Presiden Prabowo Subianto menghadiri acara puncak Hari Lahir ke-27 Partai Kebangkitan Bangsa (PKB) di Jakarta Convention Center (JCC), Rabu (23/7/2025). Foto Istimewa
Jakarta, tvrijakartanews — Presiden Prabowo Subianto menghadiri acara puncak Hari Lahir ke-27 Partai Kebangkitan Bangsa (PKB) di Jakarta Convention Center (JCC), Rabu (23/7/2025). Dalam kesempatan itu, ia menyampaikan pidato bernada kritik keras terhadap praktik pengoplosan beras bersubsidi yang merugikan negara hingga Rp100 triliun per tahun.
Dalam pidatonya, Presiden Prabowo menyoroti ironi sistem pangan nasional yang justru merugikan rakyat. Ia mengaku menerima laporan bahwa praktik mencampur beras bersubsidi dan menjualnya sebagai beras premium telah berlangsung sistematis dan masif.
“Beras yang disubsidi ini ditempel katanya beras premium. Menurut saudara benar atau tidak? Ini adalah pidana. Ini enggak benar, ini pidana, yang saya katakan kurang ajar, serakah,” tegas Prabowo.
Menurut Presiden, hampir seluruh rantai produksi beras sudah disubsidi oleh negara. Mulai dari benih, pupuk, bahan bakar alat pertanian, hingga pembangunan waduk dan irigasi—semuanya menggunakan anggaran publik.
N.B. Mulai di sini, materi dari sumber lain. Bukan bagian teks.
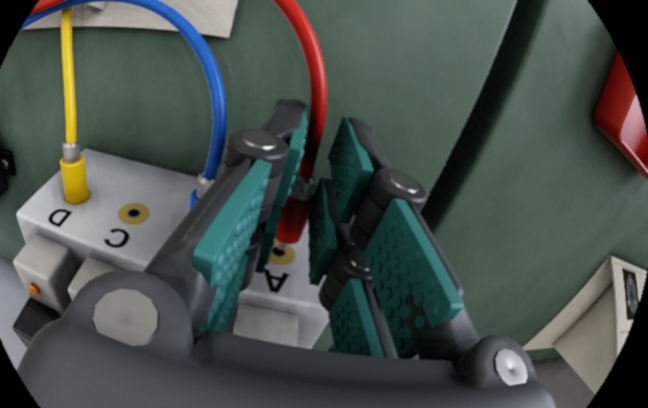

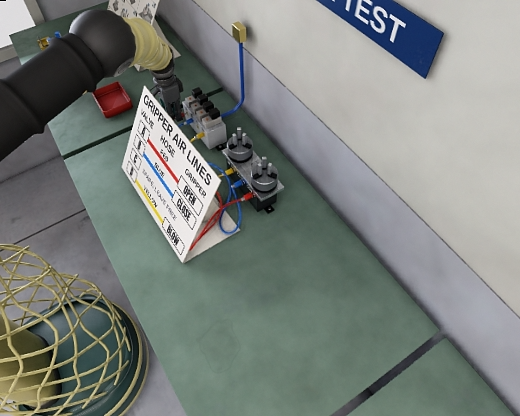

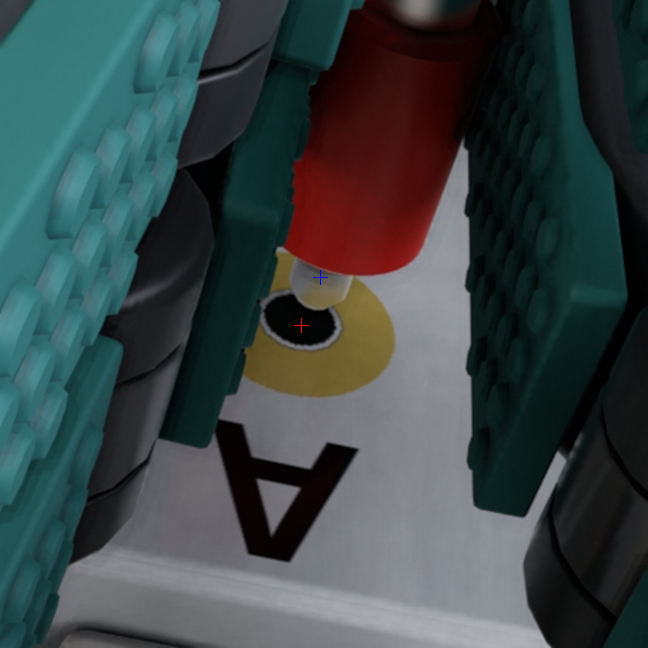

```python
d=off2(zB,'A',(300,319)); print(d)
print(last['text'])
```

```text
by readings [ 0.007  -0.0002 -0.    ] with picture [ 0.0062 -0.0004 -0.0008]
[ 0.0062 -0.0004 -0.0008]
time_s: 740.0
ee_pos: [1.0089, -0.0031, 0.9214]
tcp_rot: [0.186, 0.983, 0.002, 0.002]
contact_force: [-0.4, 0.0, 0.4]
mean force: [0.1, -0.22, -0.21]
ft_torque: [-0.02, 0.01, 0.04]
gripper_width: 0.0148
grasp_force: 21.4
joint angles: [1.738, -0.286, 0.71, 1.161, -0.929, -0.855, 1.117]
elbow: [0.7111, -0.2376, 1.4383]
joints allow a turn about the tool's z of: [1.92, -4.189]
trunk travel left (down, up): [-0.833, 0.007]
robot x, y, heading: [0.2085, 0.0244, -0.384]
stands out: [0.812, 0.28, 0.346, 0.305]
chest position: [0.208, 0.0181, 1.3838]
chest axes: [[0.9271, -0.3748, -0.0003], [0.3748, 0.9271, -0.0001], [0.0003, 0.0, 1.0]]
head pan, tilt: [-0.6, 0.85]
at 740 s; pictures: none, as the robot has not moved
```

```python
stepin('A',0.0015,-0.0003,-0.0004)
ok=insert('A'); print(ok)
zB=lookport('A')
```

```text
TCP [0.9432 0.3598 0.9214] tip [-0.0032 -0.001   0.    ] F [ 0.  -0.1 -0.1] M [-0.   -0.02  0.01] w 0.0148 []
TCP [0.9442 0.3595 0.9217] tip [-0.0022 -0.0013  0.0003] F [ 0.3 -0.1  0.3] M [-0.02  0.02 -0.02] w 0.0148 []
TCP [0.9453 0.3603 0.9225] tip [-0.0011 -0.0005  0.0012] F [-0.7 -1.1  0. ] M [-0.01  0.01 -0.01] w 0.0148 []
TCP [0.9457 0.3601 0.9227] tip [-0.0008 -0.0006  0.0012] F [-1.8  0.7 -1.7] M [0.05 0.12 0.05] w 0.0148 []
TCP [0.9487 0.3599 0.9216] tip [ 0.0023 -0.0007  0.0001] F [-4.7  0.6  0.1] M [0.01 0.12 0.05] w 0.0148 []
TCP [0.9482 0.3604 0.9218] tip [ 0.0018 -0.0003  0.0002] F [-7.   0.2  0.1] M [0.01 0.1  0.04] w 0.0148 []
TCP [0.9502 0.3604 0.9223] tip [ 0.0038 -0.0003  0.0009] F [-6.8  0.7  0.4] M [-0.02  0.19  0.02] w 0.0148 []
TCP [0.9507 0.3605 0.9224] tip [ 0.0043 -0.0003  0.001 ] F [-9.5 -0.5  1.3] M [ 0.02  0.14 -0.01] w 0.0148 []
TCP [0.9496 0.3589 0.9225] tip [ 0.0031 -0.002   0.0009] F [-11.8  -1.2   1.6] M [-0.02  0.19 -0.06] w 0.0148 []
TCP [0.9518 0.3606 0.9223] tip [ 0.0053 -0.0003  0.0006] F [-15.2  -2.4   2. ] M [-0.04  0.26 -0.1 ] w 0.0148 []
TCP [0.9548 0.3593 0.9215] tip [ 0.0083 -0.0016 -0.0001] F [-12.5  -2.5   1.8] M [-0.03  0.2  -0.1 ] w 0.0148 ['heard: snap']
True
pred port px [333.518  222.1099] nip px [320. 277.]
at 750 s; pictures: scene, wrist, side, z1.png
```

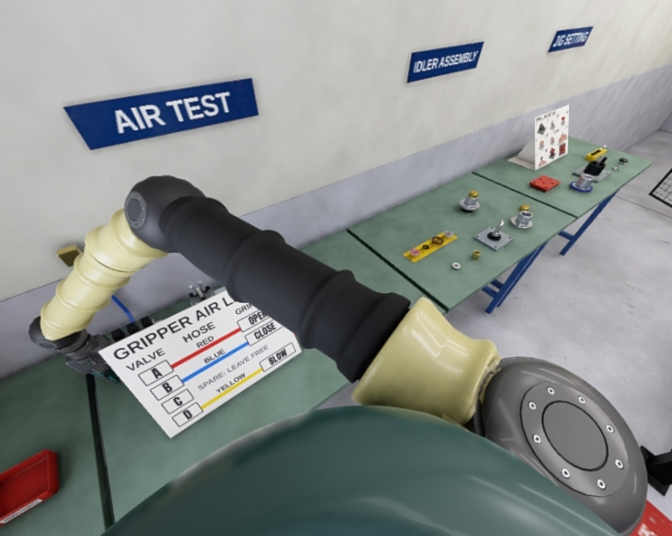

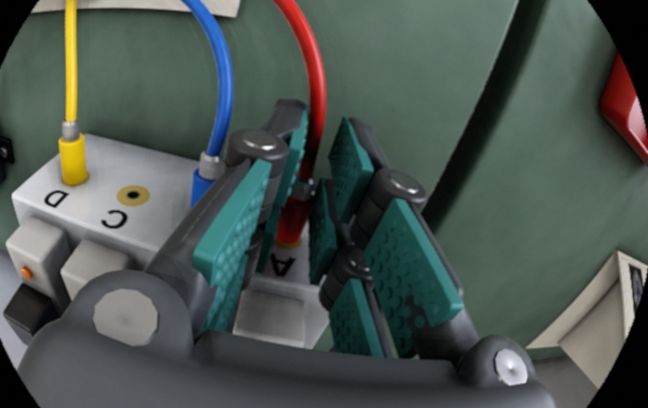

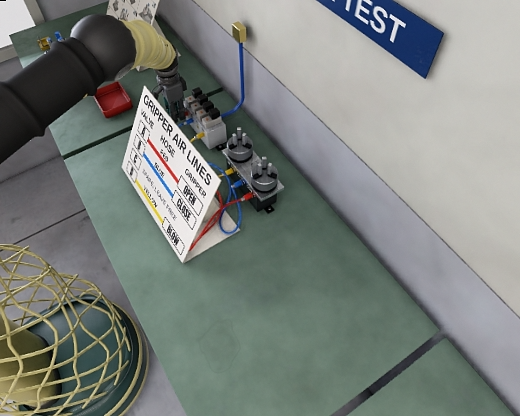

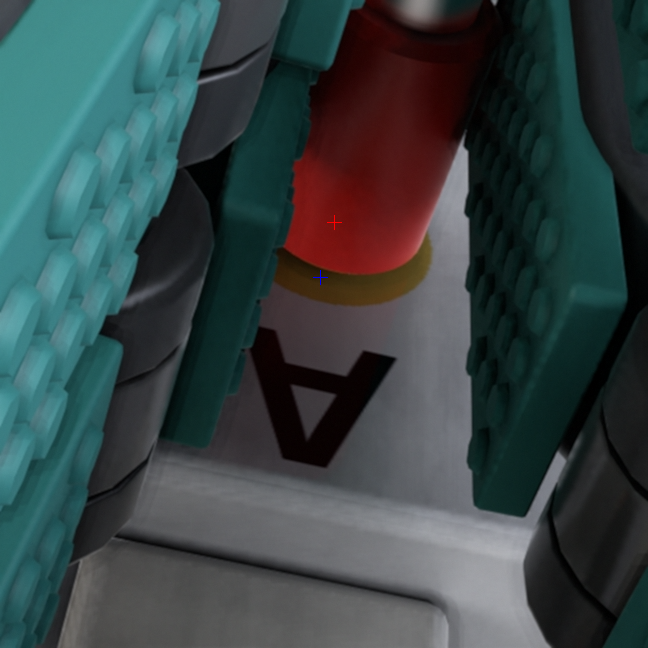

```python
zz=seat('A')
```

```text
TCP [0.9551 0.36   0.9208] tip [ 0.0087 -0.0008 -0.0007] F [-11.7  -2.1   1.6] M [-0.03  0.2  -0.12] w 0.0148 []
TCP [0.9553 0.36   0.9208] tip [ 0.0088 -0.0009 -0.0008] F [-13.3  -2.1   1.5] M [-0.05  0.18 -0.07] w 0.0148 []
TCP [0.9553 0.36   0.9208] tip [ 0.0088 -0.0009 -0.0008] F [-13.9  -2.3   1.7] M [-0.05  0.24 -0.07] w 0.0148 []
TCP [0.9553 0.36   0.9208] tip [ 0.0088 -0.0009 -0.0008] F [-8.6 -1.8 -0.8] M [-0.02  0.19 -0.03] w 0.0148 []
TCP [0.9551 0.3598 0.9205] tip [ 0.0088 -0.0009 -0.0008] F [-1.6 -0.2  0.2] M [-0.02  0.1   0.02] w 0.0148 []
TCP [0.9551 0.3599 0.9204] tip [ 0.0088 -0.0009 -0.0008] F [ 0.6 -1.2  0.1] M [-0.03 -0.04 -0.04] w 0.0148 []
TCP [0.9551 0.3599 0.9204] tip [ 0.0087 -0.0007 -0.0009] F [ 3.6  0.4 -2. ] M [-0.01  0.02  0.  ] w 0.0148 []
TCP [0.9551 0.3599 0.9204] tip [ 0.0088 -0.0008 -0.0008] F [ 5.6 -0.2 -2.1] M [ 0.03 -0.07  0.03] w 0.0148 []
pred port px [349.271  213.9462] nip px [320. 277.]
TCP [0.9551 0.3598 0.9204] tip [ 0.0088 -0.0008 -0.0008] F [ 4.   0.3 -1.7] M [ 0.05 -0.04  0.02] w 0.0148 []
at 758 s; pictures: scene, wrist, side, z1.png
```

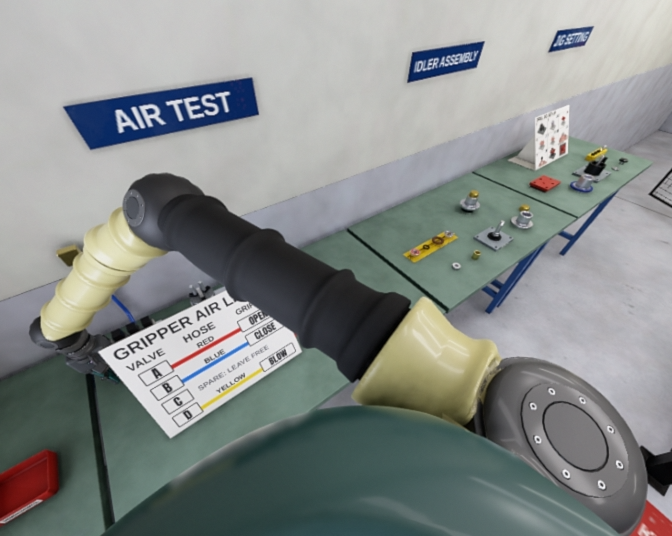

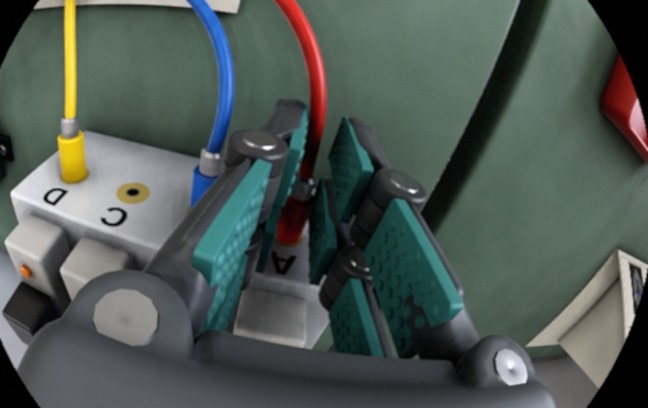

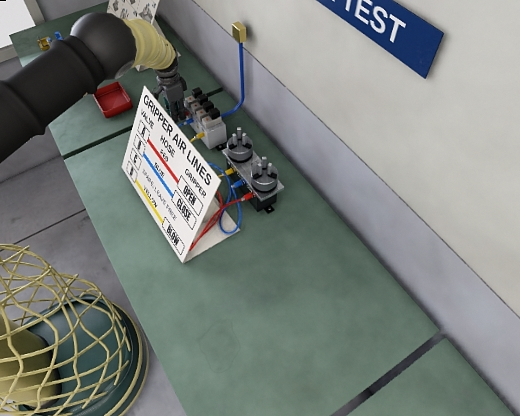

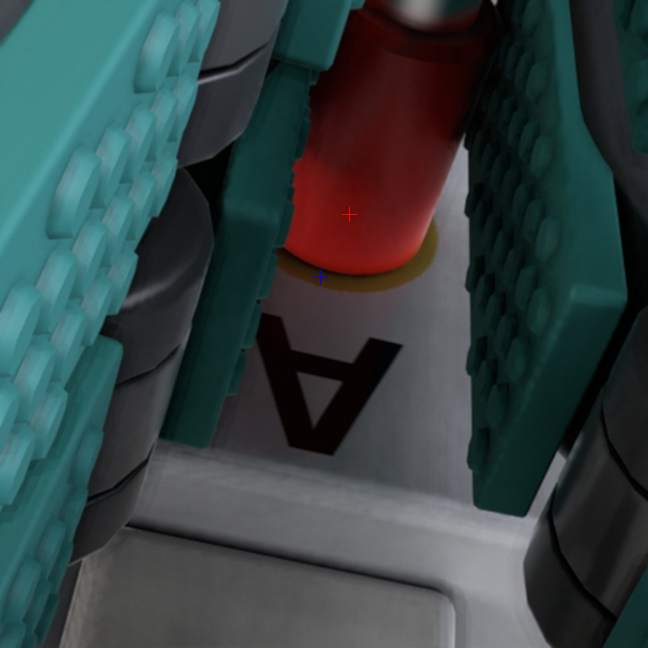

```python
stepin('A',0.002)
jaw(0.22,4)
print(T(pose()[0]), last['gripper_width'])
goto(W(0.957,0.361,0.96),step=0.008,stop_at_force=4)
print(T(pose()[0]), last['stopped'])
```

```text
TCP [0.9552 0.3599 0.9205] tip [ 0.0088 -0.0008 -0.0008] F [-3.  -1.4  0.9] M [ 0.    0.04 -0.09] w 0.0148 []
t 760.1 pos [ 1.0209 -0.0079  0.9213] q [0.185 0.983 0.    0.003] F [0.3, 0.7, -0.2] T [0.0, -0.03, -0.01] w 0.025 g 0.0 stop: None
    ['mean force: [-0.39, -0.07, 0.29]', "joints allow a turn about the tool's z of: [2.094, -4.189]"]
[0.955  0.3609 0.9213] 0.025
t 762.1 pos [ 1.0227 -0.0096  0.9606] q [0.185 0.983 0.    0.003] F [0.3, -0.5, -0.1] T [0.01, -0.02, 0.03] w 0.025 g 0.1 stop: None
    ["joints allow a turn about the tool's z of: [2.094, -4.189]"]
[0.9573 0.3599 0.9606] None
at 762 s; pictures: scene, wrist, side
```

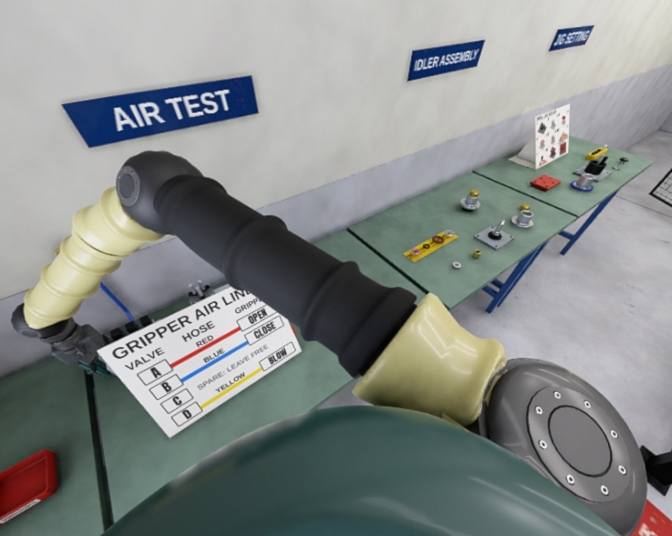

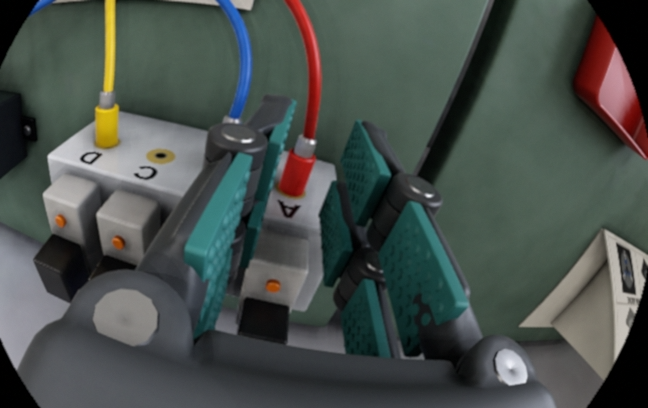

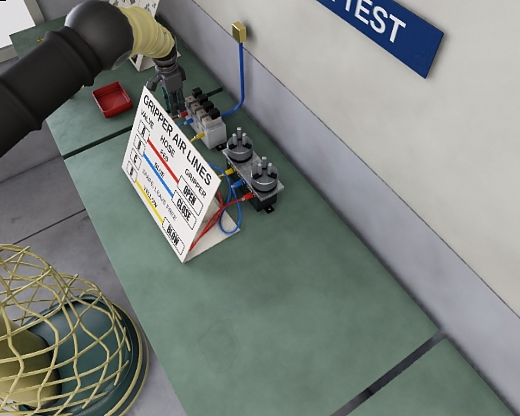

Namun pada akhirnya, beras tersebut dikemas ulang dan dijual dengan harga tinggi.
“Dorongannya saya dapat laporan, satu tahun dengan permainan ini—beras biasa diganti bungkusnya, dibilang beras premium—dijual, ini kekayaan kita hilang Rp100 triliun tiap tahun,” ungkapnya.
Prabowo bahkan menyebut praktik tersebut sebagai bentuk ekstrem dari keserakahan dalam ekonomi. Ia menyindir bahwa apa yang terjadi di sektor pangan Indonesia bukan lagi sekadar neoliberalisme atau kapitalisme, tetapi "serakahnomics".
“Saya sampai cari-cari mazhab ekonomi apa ini... Ini bukan mazhab neoliberal, ini mazhab serakah. Tolong kawan-kawan di universitas, buka bidang studi baru: serakahnomics,” katanya disambut tawa dan tepuk tangan hadirin.
Di hadapan tokoh-tokoh senior PKB dan Nahdlatul Ulama, Prabowo juga menegaskan bahwa pembangunan ekonomi Indonesia harus kembali ke semangat Pasal 33 UUD 1945 yang menekankan asas kekeluargaan, bukan konglomerasi.
“Asas kekeluargaan itu artinya seluruh bangsa Indonesia harus diperlakukan sebagai keluarga. Ini bertentangan dengan mazhab neoliberal yang bilang biar segelintir orang tambah kaya, nanti kekayaannya netes ke bawah. Kenyataannya netesnya lama banget, 200 tahun juga enggak turun,” ujar Prabowo.
Ia menutup pidatonya dengan menyatakan bahwa praktik kecurangan seperti pengoplosan beras harus segera dihentikan demi mewujudkan keadilan sosial dan kesejahteraan rakyat.